About the author: David Malpass is president of the World Bank Group.
The war in Ukraine has triggered an alarming global surge in government controls on the export of food. It’s critical for policymakers to halt the trend, which is making a global food crisis more likely.
In the space of a few weeks, the number of countries slapping on food-export restrictions jumped by 25%, bringing the total number of countries to 35. By the end of March, 53 new policy interventions affecting food trade had been imposed—of which 31 restricted exports, and nine involved curbs on wheat exports, according to the latest data. History shows that such restrictions are counterproductive in the most tragic ways. A decade ago, most notably, they exacerbated the global food crisis, driving up wheat prices by a whopping 30%.
Food crises are bad for everyone, but they are devastating for the poorest and most vulnerable people. This is because of two reasons. First, the world’s poorest countries tend to be food-importing countries. Second, food accounts for at least half of total expenditures of households in low-income countries. In 2008, the food crisis brought on a significant increase in malnutrition, particularly in children. Many households pawned family valuables to buy food. Some studies showed school drop-out rates of as much as 50% among children from the poorest households. Social and economic damage of that kind cannot be easily reversed.
For now, despite the speed with which they were mounted, export and import controls are not nearly as extensive as they were a decade or so ago. Export and import controls currently encompass about 21% of world trade in wheat, for example—well below the 74% share at the peak of the 2008-2011 crisis. But conditions are ripe for a retaliatory cycle in which the scale of restrictions could grow rapidly.
Trade measures are already having a visible effect on food prices. Russia has imposed restrictions on wheat exports to countries outside the Eurasian Economic Union. Smaller exporters, such as Serbia and North Macedonia, have also imposed restrictions. So have food-importing countries such as Egypt, which imports 80% of its wheat from Russia and Ukraine and has been worried about re-exports. These measures alone cover 16% of world trade and have been responsible for a seven-percentage-point increase in world wheat prices. That amounts to about one-sixth of the overall price surge.

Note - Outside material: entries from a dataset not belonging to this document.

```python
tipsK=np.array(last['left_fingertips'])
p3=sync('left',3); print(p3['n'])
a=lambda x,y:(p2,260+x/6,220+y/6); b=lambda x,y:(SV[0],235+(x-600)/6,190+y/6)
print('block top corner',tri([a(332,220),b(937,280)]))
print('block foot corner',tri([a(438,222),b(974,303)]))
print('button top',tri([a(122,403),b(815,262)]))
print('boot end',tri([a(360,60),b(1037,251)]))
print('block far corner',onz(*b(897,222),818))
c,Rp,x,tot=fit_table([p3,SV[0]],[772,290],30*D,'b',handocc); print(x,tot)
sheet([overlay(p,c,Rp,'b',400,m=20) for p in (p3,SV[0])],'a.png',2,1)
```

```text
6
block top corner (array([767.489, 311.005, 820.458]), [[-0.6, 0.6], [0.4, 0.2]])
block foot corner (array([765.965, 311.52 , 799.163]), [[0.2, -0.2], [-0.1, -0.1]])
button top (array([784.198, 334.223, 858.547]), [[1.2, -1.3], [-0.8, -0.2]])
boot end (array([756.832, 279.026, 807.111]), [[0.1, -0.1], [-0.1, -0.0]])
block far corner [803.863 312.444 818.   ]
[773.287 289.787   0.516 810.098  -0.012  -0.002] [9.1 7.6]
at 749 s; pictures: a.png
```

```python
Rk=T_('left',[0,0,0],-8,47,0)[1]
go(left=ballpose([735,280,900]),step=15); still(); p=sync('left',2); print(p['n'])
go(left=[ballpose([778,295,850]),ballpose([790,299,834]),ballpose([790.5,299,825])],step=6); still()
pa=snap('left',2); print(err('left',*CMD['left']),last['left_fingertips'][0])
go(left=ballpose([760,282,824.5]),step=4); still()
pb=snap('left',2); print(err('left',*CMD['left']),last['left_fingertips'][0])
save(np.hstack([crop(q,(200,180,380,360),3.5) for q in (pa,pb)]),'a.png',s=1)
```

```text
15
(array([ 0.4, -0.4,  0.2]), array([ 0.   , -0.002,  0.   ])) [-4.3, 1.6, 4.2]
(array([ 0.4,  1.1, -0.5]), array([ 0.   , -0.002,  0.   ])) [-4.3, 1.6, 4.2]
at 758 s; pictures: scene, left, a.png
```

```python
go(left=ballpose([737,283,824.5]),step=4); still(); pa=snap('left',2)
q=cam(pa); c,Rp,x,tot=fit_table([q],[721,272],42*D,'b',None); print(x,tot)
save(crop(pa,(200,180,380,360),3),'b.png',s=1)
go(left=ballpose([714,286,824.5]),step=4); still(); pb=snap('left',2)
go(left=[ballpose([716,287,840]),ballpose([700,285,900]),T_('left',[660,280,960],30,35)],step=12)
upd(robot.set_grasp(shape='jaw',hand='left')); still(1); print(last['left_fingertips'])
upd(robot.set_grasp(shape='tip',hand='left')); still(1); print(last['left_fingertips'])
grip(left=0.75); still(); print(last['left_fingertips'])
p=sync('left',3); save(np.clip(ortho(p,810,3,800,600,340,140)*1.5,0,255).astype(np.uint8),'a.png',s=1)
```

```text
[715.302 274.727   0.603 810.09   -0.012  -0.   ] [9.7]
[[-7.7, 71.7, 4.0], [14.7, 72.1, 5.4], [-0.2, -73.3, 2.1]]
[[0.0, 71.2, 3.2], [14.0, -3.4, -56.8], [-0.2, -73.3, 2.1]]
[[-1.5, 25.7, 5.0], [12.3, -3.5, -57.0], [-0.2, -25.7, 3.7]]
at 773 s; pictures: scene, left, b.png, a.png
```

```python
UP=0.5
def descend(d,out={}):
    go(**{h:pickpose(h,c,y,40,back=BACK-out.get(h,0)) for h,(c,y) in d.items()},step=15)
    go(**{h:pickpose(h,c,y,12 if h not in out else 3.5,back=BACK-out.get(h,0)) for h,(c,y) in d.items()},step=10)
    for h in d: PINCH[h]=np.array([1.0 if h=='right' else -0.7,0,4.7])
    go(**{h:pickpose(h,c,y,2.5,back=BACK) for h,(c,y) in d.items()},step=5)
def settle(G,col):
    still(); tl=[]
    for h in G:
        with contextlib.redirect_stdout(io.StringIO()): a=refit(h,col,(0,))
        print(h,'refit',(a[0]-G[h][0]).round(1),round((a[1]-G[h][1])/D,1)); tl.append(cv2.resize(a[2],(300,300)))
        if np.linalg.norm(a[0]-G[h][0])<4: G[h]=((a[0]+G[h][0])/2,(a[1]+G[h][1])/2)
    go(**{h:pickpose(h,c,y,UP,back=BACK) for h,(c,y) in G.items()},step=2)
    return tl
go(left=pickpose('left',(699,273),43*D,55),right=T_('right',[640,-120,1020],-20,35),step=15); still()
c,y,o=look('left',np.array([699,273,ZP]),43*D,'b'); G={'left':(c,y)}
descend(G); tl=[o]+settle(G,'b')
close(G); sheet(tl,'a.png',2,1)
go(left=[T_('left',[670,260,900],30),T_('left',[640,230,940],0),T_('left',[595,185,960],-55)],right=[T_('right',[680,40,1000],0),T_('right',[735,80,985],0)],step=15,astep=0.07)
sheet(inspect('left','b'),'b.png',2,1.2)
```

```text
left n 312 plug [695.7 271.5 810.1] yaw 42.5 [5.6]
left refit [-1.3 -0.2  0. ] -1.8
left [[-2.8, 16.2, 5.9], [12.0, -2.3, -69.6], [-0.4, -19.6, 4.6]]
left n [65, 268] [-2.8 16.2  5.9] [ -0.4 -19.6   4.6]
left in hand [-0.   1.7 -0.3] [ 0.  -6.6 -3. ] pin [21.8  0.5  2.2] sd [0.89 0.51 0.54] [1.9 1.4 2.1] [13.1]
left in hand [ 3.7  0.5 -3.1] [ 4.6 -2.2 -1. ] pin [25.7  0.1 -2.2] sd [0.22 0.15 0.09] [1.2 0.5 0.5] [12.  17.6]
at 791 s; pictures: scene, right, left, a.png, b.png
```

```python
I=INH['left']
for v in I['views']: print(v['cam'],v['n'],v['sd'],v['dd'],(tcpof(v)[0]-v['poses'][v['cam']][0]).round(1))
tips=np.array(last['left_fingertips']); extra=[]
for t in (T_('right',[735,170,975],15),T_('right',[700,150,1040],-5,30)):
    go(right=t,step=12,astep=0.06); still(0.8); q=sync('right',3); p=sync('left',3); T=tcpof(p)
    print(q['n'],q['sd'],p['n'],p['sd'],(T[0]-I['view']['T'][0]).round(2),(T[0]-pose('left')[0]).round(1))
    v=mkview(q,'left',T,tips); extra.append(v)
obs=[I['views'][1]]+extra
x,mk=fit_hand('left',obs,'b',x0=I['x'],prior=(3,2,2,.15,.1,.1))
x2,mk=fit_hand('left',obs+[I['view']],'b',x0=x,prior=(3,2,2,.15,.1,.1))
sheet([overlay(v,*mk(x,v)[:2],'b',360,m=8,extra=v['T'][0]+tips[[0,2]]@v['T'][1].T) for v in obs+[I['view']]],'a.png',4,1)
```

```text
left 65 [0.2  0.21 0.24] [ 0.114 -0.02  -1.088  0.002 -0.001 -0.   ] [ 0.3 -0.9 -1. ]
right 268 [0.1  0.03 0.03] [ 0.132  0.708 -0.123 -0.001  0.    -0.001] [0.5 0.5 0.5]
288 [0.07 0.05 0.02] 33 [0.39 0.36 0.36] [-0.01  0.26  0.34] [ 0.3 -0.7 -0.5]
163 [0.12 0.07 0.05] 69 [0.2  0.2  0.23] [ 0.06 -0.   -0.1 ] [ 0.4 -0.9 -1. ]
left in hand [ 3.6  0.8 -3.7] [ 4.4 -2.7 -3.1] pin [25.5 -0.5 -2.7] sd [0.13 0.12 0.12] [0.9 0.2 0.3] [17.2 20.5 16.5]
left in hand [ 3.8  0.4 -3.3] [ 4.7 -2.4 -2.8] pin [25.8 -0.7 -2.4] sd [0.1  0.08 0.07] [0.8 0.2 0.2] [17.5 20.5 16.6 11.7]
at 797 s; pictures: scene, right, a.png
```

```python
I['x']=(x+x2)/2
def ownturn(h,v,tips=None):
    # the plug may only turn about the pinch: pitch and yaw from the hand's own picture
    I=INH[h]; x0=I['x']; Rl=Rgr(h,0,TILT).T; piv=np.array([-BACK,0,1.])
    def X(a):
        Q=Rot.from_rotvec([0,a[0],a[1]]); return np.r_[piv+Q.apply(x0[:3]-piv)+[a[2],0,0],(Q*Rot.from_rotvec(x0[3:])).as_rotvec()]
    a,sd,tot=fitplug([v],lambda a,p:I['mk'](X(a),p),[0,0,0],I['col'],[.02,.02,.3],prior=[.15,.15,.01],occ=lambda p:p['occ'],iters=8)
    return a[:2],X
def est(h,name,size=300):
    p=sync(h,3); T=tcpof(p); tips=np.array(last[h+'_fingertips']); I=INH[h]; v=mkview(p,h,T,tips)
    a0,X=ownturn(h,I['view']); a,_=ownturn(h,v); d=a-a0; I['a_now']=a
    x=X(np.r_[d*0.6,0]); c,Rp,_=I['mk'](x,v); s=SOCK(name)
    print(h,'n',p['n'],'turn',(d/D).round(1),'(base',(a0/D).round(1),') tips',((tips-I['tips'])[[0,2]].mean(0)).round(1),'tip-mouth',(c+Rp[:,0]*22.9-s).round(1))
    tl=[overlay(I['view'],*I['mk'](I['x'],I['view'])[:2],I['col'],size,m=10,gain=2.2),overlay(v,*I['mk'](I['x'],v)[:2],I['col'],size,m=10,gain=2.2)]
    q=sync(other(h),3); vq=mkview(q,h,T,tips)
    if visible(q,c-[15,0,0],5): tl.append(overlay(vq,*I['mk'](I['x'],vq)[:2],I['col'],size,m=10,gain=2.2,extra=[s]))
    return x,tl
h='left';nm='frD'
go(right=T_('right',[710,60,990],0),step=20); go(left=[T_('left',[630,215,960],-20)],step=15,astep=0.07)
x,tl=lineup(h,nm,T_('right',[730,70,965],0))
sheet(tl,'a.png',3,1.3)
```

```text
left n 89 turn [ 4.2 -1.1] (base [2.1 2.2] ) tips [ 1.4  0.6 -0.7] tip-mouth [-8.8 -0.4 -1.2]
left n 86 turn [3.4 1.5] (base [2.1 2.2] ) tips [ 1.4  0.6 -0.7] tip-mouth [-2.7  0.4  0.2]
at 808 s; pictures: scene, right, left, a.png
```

The surge in trade interventions in March could be a sign of supply disruptions ahead. Food export restrictions imposed in March were nearly double of the number in the two preceding months. Restrictive export measures reduce global supply, causing higher prices. That triggers new export restrictions to contain domestic price pressures, generating a “multiplier effect” on international prices. If any of the top five exporters of wheat were to ban exports, the cumulative effect of these measures would be to increase the world price by at least 13%—and much more if others react.
It’s time to defuse the danger. A global food crisis is by no means inevitable: Despite the extraordinary rise in food prices recently, global stocks of the three major staples—rice, wheat, and maize—remain high by historical standards. The G7 took an important step recently by pledging not to impose food-export bans and to use “all instruments and funding mechanisms” to bolster global food security. That group already includes several of the largest exporters of key staples—including the U.S., Canada, and the European Union. Other major food exporters—among them, Australia, Argentina and Brazil—should join in that commitment.
Maintaining global flows of food, especially in a time of rising economic and geopolitical stress—should be a minimum requirement for policymakers everywhere, the equivalent of the do-no-harm rule. An uninterrupted supply of food benefits the citizens of all countries. It will also give national policymakers a much better shot at overcoming all the other shocks caused by the war in Ukraine.